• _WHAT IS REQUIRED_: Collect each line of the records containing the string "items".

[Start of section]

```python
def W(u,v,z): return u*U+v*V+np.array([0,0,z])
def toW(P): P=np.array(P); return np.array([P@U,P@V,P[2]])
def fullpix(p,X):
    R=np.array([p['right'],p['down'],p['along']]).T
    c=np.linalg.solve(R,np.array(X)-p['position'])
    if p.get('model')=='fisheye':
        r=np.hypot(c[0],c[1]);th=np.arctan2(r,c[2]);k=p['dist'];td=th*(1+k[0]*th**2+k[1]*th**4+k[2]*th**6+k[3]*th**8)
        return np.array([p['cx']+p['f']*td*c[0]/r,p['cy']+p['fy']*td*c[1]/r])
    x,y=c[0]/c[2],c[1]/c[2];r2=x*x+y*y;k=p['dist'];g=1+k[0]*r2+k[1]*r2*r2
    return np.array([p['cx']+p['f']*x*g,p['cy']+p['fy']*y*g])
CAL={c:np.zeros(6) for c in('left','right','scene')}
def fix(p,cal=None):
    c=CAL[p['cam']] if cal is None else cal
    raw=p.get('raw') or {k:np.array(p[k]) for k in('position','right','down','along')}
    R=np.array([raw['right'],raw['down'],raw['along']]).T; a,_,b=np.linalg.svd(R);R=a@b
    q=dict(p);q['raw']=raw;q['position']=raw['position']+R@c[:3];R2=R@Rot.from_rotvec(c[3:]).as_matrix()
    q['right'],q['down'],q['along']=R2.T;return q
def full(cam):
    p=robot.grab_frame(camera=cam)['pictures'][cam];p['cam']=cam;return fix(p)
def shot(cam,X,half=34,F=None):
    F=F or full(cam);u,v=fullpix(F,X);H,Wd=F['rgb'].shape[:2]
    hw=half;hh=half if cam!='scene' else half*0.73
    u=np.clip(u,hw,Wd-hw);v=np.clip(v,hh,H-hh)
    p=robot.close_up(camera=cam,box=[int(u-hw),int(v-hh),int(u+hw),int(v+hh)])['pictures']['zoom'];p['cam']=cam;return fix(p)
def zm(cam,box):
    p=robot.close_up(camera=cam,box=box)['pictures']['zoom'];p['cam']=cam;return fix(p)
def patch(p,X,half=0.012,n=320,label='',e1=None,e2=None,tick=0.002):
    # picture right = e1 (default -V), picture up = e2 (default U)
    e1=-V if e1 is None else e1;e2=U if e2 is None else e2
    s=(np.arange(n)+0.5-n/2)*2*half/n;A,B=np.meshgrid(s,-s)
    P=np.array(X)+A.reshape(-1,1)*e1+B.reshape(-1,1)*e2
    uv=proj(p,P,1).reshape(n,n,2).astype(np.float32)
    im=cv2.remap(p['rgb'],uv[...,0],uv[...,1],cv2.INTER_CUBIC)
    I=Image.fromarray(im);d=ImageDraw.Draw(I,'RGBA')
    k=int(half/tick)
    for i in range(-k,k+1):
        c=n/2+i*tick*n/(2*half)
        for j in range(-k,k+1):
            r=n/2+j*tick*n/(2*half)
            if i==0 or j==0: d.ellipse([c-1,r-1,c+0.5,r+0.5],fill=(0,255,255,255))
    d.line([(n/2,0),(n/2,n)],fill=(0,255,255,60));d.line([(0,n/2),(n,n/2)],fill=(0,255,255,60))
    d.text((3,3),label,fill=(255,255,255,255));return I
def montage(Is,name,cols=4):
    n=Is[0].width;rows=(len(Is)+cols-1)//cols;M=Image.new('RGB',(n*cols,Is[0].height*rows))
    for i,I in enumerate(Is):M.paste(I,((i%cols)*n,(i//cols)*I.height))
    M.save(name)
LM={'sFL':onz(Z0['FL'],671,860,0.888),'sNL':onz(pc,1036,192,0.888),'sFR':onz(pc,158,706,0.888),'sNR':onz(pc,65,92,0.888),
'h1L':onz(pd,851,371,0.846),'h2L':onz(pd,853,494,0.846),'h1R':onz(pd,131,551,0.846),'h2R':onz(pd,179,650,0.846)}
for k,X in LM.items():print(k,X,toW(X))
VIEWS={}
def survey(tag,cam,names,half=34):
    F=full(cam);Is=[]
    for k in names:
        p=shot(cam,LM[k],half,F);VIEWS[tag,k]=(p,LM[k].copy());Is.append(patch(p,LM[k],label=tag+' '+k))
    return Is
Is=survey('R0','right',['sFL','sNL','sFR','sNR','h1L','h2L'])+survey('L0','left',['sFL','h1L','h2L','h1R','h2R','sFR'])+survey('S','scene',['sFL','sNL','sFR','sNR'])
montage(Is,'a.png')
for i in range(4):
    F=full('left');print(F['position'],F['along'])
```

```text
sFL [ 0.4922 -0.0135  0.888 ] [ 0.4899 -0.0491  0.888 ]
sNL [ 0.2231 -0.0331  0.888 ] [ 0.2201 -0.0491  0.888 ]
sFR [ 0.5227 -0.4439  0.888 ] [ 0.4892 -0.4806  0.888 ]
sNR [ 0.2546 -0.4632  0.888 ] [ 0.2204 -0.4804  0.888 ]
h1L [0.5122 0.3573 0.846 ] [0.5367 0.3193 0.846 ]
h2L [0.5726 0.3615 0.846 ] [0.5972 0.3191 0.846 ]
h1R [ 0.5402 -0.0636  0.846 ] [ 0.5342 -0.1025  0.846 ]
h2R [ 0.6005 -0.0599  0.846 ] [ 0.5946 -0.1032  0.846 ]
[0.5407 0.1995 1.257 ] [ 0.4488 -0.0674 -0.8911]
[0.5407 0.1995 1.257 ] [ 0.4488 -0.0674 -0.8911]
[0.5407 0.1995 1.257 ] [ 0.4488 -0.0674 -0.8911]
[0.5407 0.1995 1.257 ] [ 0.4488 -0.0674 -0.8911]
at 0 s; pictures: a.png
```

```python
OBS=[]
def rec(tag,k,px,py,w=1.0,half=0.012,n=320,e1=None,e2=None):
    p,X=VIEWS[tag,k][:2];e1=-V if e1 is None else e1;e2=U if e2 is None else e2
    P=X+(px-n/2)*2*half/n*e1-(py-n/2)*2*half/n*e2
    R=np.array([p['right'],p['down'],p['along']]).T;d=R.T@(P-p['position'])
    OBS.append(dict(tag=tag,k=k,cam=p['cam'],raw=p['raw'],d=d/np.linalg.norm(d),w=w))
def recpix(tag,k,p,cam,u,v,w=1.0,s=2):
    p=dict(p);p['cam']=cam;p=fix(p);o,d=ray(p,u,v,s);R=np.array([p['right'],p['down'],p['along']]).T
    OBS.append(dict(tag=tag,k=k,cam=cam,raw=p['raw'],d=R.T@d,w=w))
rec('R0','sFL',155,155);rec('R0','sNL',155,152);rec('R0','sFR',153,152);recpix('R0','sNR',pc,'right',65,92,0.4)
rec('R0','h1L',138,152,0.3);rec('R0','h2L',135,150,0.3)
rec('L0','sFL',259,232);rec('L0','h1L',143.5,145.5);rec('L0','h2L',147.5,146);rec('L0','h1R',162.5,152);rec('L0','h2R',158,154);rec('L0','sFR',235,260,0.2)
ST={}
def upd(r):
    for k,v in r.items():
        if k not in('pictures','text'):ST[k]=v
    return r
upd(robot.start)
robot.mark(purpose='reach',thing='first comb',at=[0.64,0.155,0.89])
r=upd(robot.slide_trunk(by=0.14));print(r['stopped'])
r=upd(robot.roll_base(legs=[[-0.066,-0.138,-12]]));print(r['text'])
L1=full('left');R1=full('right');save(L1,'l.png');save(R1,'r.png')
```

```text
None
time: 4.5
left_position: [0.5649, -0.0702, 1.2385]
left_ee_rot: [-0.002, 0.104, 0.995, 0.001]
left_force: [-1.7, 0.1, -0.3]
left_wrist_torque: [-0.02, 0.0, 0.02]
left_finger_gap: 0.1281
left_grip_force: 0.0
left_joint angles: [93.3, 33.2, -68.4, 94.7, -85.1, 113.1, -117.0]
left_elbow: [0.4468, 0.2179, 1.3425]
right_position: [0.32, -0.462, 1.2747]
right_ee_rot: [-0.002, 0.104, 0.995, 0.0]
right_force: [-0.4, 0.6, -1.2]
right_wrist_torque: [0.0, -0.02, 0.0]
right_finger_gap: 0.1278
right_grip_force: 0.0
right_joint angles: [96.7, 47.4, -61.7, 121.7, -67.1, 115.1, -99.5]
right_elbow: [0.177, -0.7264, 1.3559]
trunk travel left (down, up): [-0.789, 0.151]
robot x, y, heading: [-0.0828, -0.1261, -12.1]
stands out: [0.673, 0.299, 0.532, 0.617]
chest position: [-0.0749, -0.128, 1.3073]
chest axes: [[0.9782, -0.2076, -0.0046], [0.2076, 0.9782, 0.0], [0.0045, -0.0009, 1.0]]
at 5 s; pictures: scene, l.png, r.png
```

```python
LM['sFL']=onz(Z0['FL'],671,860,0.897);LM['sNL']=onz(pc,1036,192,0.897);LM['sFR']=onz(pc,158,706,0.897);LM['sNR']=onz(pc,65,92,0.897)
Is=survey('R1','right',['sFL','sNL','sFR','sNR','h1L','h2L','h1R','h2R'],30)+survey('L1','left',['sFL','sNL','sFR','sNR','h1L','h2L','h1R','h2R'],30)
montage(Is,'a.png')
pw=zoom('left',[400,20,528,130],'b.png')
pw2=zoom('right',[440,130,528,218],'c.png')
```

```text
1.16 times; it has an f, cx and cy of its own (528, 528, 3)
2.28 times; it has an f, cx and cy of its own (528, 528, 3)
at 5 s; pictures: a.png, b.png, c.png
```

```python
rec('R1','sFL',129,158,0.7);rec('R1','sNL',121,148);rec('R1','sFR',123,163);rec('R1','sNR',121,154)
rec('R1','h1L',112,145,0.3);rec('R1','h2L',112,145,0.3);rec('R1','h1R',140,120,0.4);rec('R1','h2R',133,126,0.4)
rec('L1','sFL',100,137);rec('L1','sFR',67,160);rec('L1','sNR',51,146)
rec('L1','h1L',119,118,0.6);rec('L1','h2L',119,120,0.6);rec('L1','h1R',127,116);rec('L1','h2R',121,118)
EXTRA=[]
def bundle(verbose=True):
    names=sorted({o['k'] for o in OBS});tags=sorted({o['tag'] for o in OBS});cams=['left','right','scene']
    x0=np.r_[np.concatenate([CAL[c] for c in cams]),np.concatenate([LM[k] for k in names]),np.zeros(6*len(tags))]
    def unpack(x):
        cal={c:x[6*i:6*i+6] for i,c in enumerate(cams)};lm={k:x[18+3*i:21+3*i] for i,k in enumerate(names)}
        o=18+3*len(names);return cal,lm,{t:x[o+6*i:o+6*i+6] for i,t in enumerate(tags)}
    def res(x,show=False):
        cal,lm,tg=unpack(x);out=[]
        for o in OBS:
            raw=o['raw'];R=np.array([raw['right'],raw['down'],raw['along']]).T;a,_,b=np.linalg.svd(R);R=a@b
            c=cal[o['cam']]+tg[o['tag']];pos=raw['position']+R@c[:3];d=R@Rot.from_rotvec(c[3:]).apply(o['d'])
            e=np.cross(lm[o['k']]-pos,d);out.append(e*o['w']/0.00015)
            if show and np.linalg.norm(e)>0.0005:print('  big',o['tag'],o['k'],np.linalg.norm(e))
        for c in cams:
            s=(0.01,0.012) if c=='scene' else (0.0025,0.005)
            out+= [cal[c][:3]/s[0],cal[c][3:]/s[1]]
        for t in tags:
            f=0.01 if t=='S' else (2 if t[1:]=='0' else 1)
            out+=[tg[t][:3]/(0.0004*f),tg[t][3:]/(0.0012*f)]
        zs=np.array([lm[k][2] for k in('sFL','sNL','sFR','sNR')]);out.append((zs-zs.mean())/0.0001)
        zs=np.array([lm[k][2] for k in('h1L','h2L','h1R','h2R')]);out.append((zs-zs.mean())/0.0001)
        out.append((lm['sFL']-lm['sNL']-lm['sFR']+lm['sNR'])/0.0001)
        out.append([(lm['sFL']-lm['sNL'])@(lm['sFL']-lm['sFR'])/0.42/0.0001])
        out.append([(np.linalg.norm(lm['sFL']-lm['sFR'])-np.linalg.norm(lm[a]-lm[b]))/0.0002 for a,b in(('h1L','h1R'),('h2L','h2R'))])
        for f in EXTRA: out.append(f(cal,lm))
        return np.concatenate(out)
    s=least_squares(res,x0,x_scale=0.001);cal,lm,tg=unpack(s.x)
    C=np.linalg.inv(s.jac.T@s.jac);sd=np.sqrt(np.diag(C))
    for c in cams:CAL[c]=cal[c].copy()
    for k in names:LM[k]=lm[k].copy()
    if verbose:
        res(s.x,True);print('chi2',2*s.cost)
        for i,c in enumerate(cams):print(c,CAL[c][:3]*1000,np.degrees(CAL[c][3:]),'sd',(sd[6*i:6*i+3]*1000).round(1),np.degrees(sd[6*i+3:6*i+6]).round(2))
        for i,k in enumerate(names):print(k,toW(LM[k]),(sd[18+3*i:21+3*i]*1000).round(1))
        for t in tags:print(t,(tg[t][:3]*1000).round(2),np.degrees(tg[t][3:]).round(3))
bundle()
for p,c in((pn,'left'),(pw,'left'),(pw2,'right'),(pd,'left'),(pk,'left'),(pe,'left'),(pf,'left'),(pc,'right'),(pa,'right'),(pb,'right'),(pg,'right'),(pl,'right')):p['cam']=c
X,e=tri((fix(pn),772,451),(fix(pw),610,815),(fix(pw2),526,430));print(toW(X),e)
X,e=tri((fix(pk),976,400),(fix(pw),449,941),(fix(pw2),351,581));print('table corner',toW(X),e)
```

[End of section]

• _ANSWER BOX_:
for k,X in LM.items():print(k,X,toW(X))
    for k,v in r.items():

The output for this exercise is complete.